Opinion

Newton Emerson: DUP has overplayed its Brexit hand with the Tories

Newton Emerson

Newton Emerson

Newton Emerson writes a twice-weekly column for The Irish News and is a regular commentator on current affairs on radio and television.

Sinn Féin is busy engaging in daft photo-opportunities rather than using its MPs to do anything about Brexit concerns. Picture by David Young/PA Wire
Sinn Féin is busy engaging in daft photo-opportunities rather than using its MPs to do anything about Brexit concerns. Picture by David Young/PA Wire Sinn Féin is busy engaging in daft photo-opportunities rather than using its MPs to do anything about Brexit concerns.

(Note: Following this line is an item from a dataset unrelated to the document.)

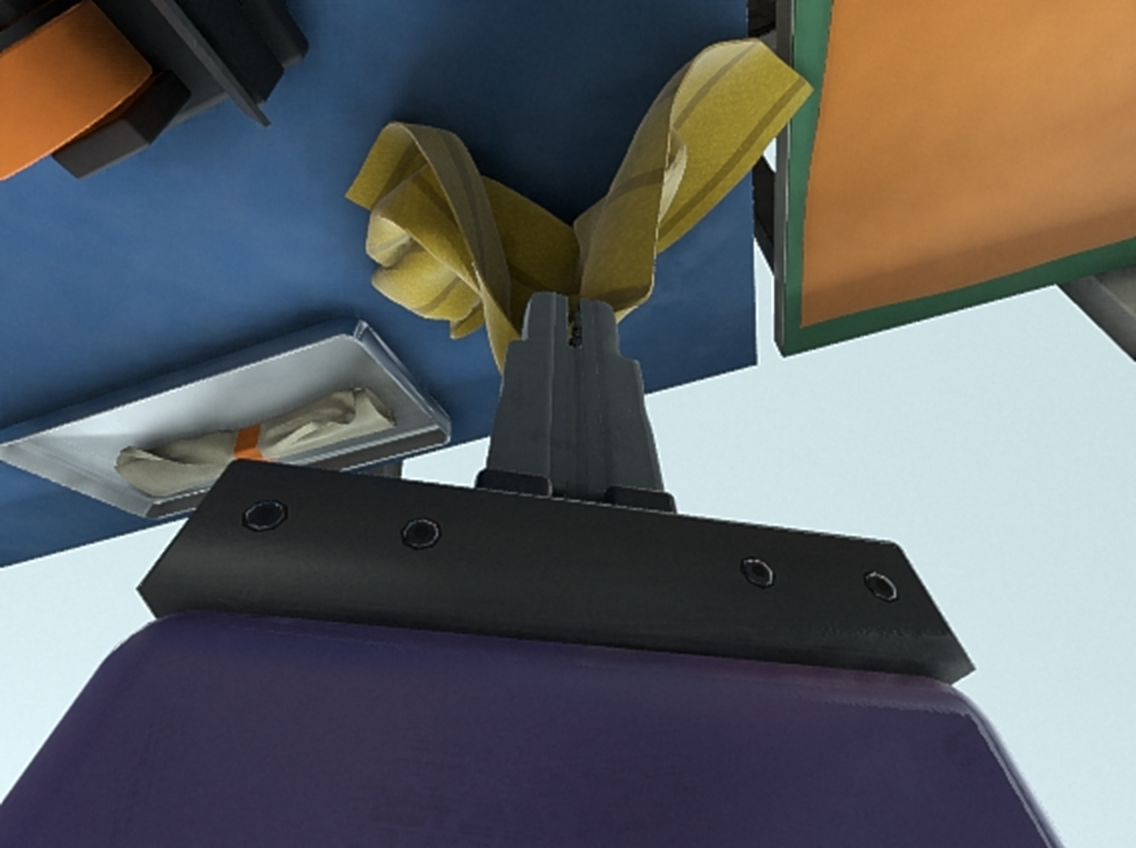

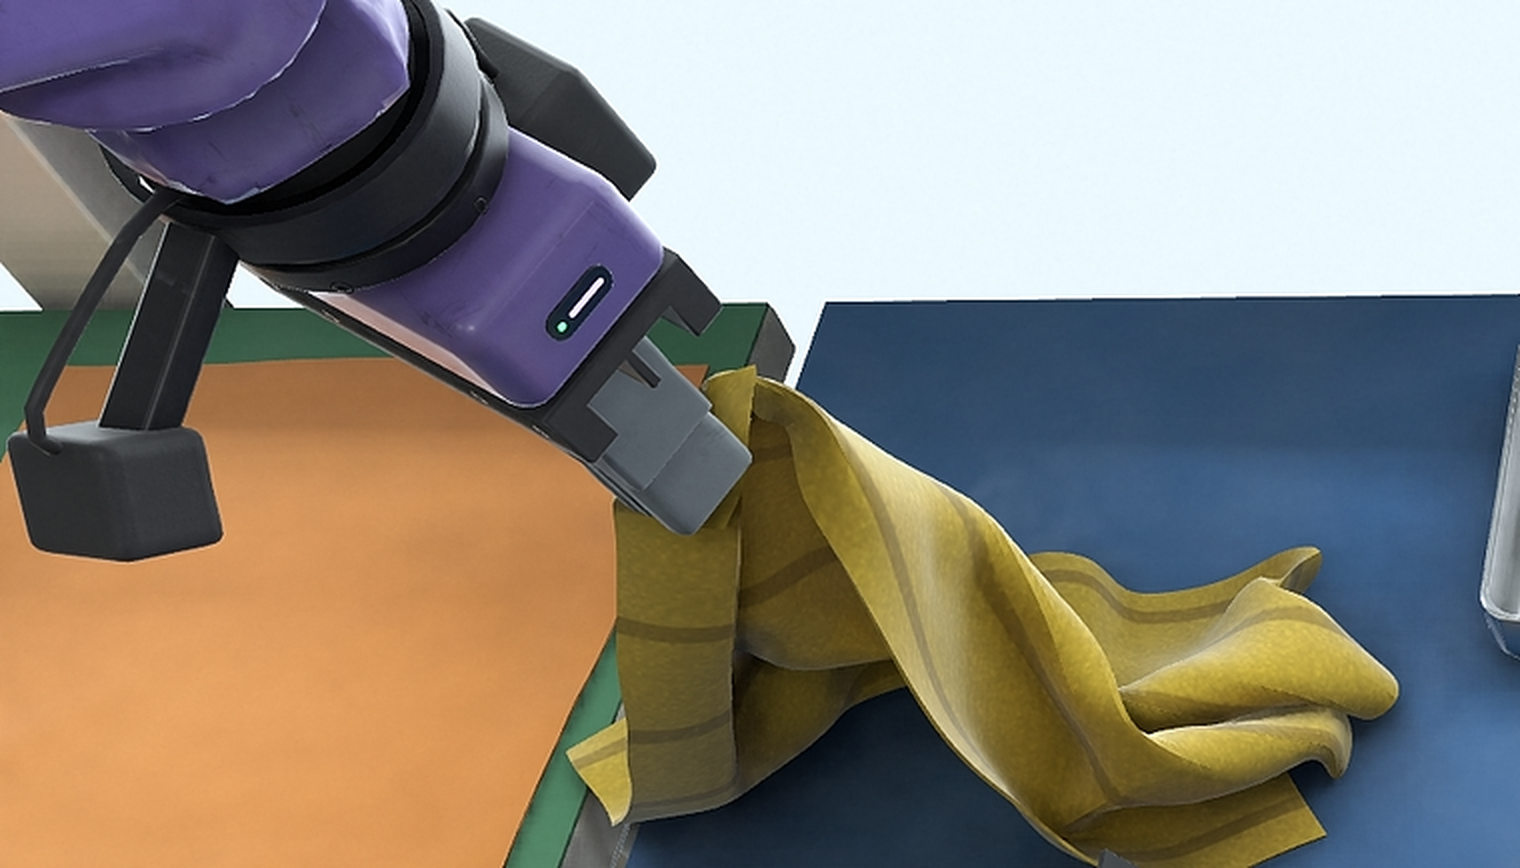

Picture by David Young/PA Wire

THE DUP's blood red line is already turning a distinct shade of pink.

Last week the party failed to back the Tories on a Commons vote, with its Brexit spokesman Sammy Wilson bluntly declaring this "a warning".

An unnamed DUP spokesman then threatened "guerrilla war" to stop any sea border being implemented.

On Monday, deputy leader Nigel Dodds threatened to withhold all support from the Conservatives apart from on votes of confidence, creating a zombie government.

But on Tuesday Sir Jeffrey Donaldson - rumoured as a future leader - said it was "unlikely" this threat would be followed through.

On Wednesday, the DUP trooped obediently through the lobbies to back a Tory block on releasing reports into problems with Universal Credit, although the six MPs concerned must have known how badly that would play at home.

This clearly shows the DUP realises it has overplayed its hand. It also suggests internal differences of opinion over what to do next.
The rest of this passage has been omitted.